Una noche, alrededor de una fogata, alguien
le pide a Juanito (quien andaba algo achantado desde el comentario del
oso que le habían hecho) que les cuente sobre el misterioso animal que
vio. Y puedo imaginarme, claramente, a Juanito sonriendo y contándolo de
nuevo todo, agregando quizás algunos detalles, indicando que el animal
tenía fuego en los ojos, o que medía tres veces lo que el hombre más
alto del clan.
Y creo que es allí, alrededor de la fogata, cuando el público y quien cuenta la historia se encuentran, que nace la narración.
Comprendo
y respeto el ejercicio de esos que escriben exclusivamente para sí
mismos. Esa persona que escribe un diario personal en un cuaderno que
cuando se llene será arrojado a la chimenea, me parece un sujeto
extraordinario. Pero no es un narrador, igual que quien exclusivamente
canta en la ducha, cuando sabe que nadie lo está escuchando, no es un
cantante. No importa que tan talentosos sean, si no tienen público no
existen como cantante y narrador.
Entonces si me
preguntaran para qué insistir en narrar no tendría una respuesta clara.

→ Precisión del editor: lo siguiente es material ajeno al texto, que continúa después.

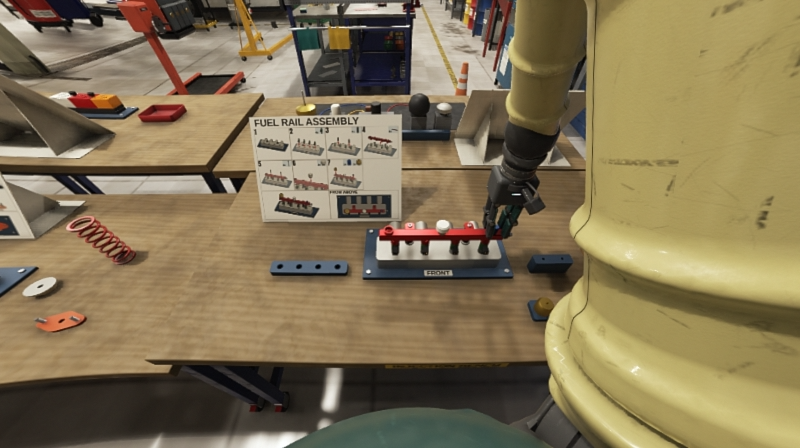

Aún no la tengo. Narro porque me gusta hacerlo, porque soy bueno
haciéndolo, porque si un día nos sentamos alrededor de una fogata mis
historias probablemente obtengan una mejor respuesta que los casos de un
abogado. Narro porque me gusta ser escuchado, y porque siempre,
siempre, hay gente que está dispuesta a escuchar mis historias, así
después me llamen mentiroso y todos nos riamos un rato. Y si nunca llego
a ser Gabo o Vallejo, si nunca escribo nada que valga la pena... bueno,
en ese caso, en mi próxima vida me haré boxeador o gato casero.